Racconto questa storia affinché si apprenda che guidare qualunque organo di informazione comporta rischi che oscillano tra il ridicolo e il tragico. Allorché fui chiamato a passare dal Corriere alla massima responsabilità dell' Europeo, la redazione organizzò un comitato d' accoglienza che indisse uno sciopero contro il sottoscritto.
Una cosa mai vista: due mesi di astensione.

 

 

Si consoli Verdelli. Non ebbi la solidarietà di nessuno. Peggio degli editori esistono soltanto i colleghi. Nel giro di due anni condussi - con l' aiuto di Sanculo - il settimanale da 79 mila copie a 136 mila. Fui in seguito chiamato a menare il torrone all' Indipendente che era in via di estinzione.
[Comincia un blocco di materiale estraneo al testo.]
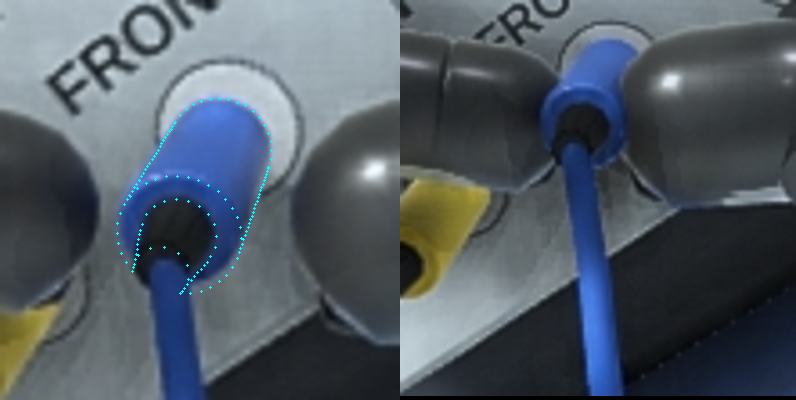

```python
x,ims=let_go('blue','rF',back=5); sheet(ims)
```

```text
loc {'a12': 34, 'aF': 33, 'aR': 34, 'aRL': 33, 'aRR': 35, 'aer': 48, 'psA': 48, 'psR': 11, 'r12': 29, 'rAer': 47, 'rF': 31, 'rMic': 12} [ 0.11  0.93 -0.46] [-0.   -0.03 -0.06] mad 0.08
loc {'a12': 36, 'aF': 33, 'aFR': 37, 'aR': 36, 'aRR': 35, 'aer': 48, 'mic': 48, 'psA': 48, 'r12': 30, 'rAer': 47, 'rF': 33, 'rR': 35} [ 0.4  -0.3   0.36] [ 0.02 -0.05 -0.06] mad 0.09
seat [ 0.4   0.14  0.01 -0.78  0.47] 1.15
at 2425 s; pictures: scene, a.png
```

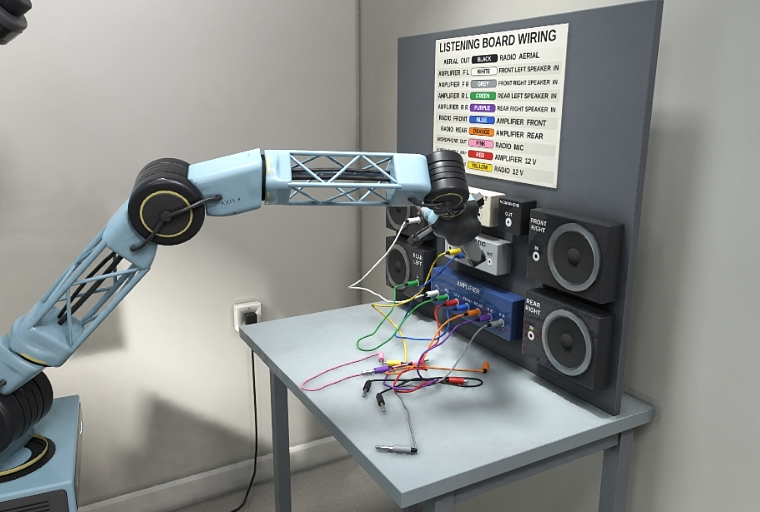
Pure lì fui accolto come uno stupratore, il che mi succede ancora regolarmente, eppure portai trionfalmente la tiratura da 16 mila copie a 126 mila. Poi me ne andai al Giornale orfano di Montanelli e lo trascinai da 120 mila copie a 256. Il mio assistente fu di nuovo Sanculo.
Tuttavia, non c' è un cane che mi riconosca almeno la fortuna. E ora sono ancora qui a combattere, a 77 anni, contro i pregiudizi e le invidie. Per offendermi affermano che sono un ricco antimeridionale. Non me la prendo. Il mio sogno è dimettermi dall' ordine dei pennini. Ti ho narrato, Verdelli, le mie tribolazioni per rincuorarti. Non ti deprimere: sei bravo. Sfrutta la tua maestria e manda tutti al diavolo. In particolare redattori ed editori.